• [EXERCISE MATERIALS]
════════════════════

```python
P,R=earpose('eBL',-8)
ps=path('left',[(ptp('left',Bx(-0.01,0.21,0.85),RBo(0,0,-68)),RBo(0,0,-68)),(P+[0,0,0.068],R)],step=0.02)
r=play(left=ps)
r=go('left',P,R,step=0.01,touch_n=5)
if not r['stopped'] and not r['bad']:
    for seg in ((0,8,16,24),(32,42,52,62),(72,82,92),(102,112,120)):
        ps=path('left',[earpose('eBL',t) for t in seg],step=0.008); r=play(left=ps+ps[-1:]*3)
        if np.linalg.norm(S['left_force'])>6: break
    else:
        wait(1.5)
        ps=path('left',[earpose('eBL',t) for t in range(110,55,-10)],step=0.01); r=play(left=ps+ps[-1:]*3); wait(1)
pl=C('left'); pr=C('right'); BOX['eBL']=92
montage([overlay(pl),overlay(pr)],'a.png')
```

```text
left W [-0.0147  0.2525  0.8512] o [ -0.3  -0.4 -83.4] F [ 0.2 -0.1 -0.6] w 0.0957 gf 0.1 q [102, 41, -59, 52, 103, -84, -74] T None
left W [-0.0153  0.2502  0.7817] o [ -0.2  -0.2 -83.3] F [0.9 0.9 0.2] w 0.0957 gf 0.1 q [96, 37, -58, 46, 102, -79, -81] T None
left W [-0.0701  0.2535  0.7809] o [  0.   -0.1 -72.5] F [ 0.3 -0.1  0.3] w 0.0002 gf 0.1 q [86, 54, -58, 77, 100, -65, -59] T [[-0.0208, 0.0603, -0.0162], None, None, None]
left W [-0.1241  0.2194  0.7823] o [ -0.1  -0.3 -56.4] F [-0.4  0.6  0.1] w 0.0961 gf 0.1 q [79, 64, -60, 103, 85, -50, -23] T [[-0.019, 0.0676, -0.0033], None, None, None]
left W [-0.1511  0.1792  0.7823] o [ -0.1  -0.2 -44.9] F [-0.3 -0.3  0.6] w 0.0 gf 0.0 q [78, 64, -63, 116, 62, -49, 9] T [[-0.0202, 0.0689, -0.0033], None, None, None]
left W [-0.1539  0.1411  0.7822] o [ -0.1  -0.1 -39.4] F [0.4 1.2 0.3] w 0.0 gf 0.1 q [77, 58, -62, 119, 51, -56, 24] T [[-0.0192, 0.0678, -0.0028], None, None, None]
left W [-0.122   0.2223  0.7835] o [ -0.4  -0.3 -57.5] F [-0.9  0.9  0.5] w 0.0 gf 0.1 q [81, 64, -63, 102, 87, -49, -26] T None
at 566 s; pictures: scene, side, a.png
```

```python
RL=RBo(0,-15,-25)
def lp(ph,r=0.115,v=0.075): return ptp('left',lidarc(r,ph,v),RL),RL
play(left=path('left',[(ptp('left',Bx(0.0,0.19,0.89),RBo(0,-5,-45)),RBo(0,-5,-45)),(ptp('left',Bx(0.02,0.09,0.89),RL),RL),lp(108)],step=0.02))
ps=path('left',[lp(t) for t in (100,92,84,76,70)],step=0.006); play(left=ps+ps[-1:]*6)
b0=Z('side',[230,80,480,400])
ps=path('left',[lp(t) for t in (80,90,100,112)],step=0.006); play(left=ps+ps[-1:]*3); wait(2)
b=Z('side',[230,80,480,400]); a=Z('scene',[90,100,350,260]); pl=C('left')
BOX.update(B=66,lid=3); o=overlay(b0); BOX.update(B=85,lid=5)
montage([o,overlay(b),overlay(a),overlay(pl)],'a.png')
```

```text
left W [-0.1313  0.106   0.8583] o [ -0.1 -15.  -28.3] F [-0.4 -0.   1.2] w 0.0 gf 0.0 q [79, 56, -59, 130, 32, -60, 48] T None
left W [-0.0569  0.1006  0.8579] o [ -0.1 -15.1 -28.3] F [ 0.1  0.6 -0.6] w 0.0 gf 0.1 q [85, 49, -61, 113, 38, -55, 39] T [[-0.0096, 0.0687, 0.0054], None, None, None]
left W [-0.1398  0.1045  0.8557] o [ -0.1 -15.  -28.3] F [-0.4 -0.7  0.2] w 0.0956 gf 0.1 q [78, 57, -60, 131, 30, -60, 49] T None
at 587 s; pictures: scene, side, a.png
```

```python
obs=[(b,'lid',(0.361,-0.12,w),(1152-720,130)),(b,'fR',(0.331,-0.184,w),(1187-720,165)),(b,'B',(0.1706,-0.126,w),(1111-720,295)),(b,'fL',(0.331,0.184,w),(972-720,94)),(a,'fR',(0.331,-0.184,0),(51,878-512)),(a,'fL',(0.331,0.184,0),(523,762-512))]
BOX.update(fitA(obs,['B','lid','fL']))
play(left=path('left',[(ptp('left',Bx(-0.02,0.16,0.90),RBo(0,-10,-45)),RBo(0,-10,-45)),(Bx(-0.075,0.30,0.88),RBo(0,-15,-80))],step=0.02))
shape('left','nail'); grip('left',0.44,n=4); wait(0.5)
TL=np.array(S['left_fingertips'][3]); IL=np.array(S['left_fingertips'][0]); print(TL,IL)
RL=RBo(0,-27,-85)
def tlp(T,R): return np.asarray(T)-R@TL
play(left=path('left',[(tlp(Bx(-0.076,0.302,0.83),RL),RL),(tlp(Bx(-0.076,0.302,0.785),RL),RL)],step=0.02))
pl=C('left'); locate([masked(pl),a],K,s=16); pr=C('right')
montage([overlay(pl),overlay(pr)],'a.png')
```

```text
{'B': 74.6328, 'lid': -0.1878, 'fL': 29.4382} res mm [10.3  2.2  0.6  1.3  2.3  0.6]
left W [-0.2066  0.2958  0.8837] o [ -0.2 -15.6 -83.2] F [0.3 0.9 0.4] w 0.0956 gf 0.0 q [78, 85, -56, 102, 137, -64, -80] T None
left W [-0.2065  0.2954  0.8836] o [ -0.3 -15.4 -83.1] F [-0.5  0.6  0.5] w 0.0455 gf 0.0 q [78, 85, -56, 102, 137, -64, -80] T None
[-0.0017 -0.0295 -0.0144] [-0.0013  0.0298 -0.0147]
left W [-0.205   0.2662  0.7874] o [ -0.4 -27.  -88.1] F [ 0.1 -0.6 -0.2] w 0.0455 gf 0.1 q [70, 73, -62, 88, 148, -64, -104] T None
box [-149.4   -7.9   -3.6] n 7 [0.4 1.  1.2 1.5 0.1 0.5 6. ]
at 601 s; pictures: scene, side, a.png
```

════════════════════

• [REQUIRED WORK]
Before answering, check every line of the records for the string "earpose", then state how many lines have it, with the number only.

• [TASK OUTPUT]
3